Thursday, April 18, 2024

Is Civil Discourse Still Possible?

Earlier this month, the BBC’s Andrew Neil interviewed Ben Shapiro to discuss Shapiro’s new book, “The Right Side of History: How Reason and Moral Purpose Made the West Great.” The interview began with a series of questions about Trump, Breitbart, abortion and other hot button issues. However, as the interview goes on, the predominant question emerges about whether or not Shapiro is partly responsible for coarsening public discourse over the years. Although Neil was abrasive in his exposition of Shapiro, the question is one worth discussing in depth.

Early in the interview, Shapiro got hung up on Neil’s harsh characterization of the Georgia abortion law as “barbaric” and a movement back to the “dark ages.” However, instead of exclusively defending the assertion that the pro-life movement is civilized and humane, Shapiro attacked Neil as a “leftist.” For the remainder of the interview Shapiro kept coming back to the leftist mischaracterization of the Georgia abortion law as Neil plowed forward in exposing certain inflammatory statements Shapiro had made over the years.  
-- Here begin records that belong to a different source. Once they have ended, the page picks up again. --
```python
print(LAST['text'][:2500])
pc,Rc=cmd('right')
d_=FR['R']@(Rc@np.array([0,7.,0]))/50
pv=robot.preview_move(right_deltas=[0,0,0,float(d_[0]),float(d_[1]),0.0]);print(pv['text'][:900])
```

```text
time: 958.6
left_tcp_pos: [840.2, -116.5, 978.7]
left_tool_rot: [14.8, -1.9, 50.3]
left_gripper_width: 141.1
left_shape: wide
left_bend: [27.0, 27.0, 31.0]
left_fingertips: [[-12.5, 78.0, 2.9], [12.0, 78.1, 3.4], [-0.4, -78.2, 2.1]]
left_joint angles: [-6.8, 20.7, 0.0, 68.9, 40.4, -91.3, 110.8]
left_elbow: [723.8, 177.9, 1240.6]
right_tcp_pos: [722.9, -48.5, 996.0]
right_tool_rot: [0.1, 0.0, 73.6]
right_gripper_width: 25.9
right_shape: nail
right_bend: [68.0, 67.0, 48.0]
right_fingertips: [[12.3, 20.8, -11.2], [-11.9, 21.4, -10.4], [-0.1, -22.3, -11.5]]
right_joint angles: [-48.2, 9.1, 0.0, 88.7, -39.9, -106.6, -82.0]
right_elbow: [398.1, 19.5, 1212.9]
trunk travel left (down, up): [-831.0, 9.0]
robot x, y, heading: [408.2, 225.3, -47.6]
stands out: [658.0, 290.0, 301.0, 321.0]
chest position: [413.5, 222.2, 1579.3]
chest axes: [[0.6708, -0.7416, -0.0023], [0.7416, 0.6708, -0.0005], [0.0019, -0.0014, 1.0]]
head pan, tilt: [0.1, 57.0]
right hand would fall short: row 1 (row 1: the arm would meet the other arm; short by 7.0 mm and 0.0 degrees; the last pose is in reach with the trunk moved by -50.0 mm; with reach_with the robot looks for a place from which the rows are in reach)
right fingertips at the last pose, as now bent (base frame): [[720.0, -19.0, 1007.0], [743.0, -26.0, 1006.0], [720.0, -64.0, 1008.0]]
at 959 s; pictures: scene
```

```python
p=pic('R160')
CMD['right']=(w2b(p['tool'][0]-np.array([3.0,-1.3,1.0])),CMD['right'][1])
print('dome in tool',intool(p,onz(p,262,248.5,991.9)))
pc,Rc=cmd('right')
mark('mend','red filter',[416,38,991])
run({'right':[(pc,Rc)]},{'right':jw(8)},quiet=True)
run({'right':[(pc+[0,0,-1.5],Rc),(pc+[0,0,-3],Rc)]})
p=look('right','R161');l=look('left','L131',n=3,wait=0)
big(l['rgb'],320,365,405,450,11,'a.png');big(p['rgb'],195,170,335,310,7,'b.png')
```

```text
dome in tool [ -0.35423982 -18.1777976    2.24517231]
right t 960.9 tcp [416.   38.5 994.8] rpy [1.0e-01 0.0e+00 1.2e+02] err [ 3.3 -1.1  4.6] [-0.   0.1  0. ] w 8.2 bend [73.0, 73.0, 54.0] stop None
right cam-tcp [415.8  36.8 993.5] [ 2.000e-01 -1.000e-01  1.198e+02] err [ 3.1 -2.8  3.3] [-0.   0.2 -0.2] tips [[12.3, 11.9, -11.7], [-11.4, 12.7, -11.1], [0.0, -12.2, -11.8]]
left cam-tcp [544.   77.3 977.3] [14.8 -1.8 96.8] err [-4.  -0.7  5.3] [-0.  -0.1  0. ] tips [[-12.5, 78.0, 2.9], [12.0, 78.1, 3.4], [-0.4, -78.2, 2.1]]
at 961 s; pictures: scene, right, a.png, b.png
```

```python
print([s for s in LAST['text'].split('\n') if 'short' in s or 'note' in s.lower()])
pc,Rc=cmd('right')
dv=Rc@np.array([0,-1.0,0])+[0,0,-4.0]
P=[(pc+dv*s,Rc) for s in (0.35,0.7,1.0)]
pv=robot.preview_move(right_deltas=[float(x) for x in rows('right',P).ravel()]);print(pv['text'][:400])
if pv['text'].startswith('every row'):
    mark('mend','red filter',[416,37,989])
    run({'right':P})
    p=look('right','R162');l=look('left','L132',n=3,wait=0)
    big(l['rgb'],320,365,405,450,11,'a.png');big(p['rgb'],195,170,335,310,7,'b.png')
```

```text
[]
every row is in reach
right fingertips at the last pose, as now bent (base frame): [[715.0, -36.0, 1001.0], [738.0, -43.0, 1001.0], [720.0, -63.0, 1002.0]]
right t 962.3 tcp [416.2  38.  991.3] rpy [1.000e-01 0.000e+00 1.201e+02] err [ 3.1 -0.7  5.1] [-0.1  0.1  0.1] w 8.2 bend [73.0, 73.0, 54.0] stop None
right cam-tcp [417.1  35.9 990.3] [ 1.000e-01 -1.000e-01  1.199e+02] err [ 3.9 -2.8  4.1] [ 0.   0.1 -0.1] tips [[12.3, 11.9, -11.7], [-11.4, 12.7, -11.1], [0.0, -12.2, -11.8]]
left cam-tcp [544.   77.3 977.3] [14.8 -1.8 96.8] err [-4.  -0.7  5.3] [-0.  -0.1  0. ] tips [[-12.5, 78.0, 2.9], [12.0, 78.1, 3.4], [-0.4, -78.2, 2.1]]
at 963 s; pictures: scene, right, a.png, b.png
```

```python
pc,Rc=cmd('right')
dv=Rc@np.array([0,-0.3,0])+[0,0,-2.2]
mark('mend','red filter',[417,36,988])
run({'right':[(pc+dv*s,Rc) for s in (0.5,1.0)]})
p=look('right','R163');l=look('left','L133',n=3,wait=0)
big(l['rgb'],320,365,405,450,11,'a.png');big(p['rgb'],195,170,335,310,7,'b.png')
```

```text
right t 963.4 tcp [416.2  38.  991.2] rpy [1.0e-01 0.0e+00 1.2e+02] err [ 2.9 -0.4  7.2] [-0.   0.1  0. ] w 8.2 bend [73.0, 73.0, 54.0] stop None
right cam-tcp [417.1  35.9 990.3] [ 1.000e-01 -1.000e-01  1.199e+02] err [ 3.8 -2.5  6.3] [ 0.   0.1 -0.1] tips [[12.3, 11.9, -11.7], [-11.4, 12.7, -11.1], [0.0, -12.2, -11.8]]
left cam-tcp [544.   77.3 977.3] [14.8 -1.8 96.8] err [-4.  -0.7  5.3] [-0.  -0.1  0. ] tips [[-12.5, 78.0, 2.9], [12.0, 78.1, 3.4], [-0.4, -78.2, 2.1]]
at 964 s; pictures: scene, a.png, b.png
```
After about 15 minutes of intense dialogue, Shapiro abruptly halted the interview claiming, “I am not inclined to continue an interview with a person as badly motivated as you as an interviewer, so I think we’re done here!” He got up and walked away. Later, Shapiro came to recognize and admit the mistakes he made in the interview and made a public apology to Neil claiming he had “mistaken his antagonism for leftism.” Shapiro admitted that he had not done his homework and ended up with egg on his face by finding himself in the position normally reserved for his interlocutors.

Neil was, at the very least, provocative throughout the interview. However, one might suspect intellectual dishonesty if we were not so accustomed to the degraded status quo of the public discourse. Mattha Busby at The Guardian sheds some light on Neil’s intentions in interviewing in such a manner. The BBC interviewer explains, “I tend to take the opposite position from those I interview. It’s a useful way to test their positions. It tells you nothing of my own views. What do American interviewers do?” The American interviewer may do that too, but it is hardly an ethical journalistic standard for authentic news reporters.

Civil discourse is the golden mean between the extreme speech codes of political correctness and the opposite extreme of coarse personal and ideological attacks. Civil debate subordinates the emotions to the right use of reason, and reason is subordinated to ethics guided by the Natural Law. The coarsening of civil debate begins when the Natural Law is denied and subjectivism inverts the order of ethics, reason, and the emotions, making how one feels more important than objective truth and moral rectitude.

This great country was built on a robust but civil public discourse. The majority of the Founding Fathers were educated in the classical method and were able deduce talking points from principles of truth gleaned by the great authors expounding on the Great Western Tradition. Modern schools are a far cry from what they once were and have now trained our populace in such self-referential ideologies that authentic dialogue is all but impossible.

If speaking truth without charity is coarse, then speaking untruths is worse still because it is intellectually and morally dishonest. If political correctness is considered “charitable” (read: niceness) without truth, it is worthless in public discourse. Shapiro’s method of speaking blunt truths without the requisite charity may indeed coarsen public discourse. However, the blame for the drastic descent of the public discourse to its current depths lies at the feet of our public schools and the media outlets that flow from them.

As a public school teacher, I am keenly aware of how the nationalized educational agenda leads to relativism, subjectivism and ideological indoctrination. Indeed, to disagree with the monolithic ideological stances of the public school is a kind of career suicide. The current state of the mainstream media is merely a rotten fruit of our deformed educational system. As the training in the public schools go, so go the media outlets they have formed.

Shapiro’s thesis that “reason and moral purpose made this country great” is most certainly true. One aspect of reasonable moral purpose is robust civil discourse. Unfortunately, however, the golden mean of civil discourse is no longer within our grasp. It seems that either the truth is spoken without charity, or “charity” is propagated by ideological fiat in the name of class warfare and identity politics. Either way, the Neil-Shapiro interview can help us to see both extremes of the difficulties we face in recovering the golden mean of civil public discourse.